Wicepremier Borys Kolesnikow powiedział Polskiemu Radiu, że miasta muszą być przygotowane na przyjęcie kibiców nie znających ani ukraińskiego, ani rosyjskiego. Do czerwca należy umieścić drogowskazy, wydać przewodniki, w tym elektroniczne, a także przygotować stewardów i wszystkich, którzy będą spotykać się z gośćmi.

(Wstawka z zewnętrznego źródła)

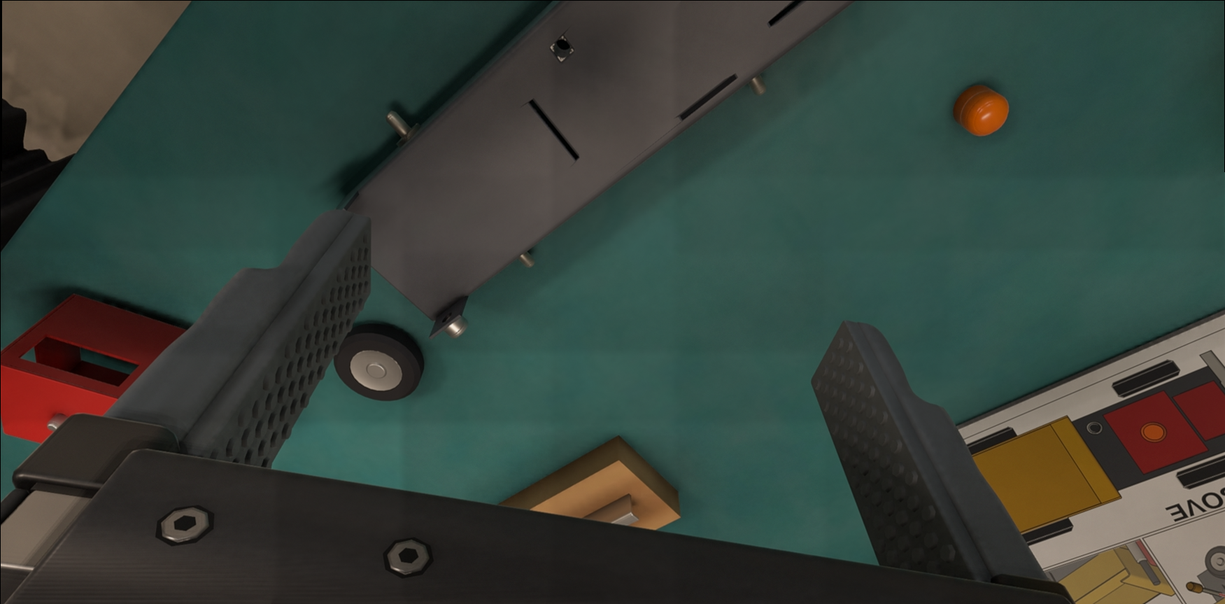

Wolontariusze z ruchu EuroPatrol od kilku miesięcy sporawdzają przygotowanie tych wszystkich, którzy będą mieli kontakt z kibicami. Udając anglojęzycznych turystów starają się kupić bilet na dworcu kolejowym, uzyskać pierwszą pomoc na autobusowym i znaleźć toaletę w centrum miasta. Mykoła Worobiow z EuroPatrolu zaznacza, że nie jest to łatwe. Już teraz można stwierdzić, że ani lekarze, ani milicjanci nie nauczą się angielskiego. "Cała nadzieja w wolontariuszach. Jeżeli nie będą oni przygotowani to Ukraina popsuje swój wizerunek" - dodaje.
Najlepiej przygotowanym miejscem do obsługi obcokrajowców jest lotnisko w Boryspolu, najgorzej - dworzec autobusowy. Na dworcu kolejowym tylko w jednej kasie jest anglojęzyczna obsługa.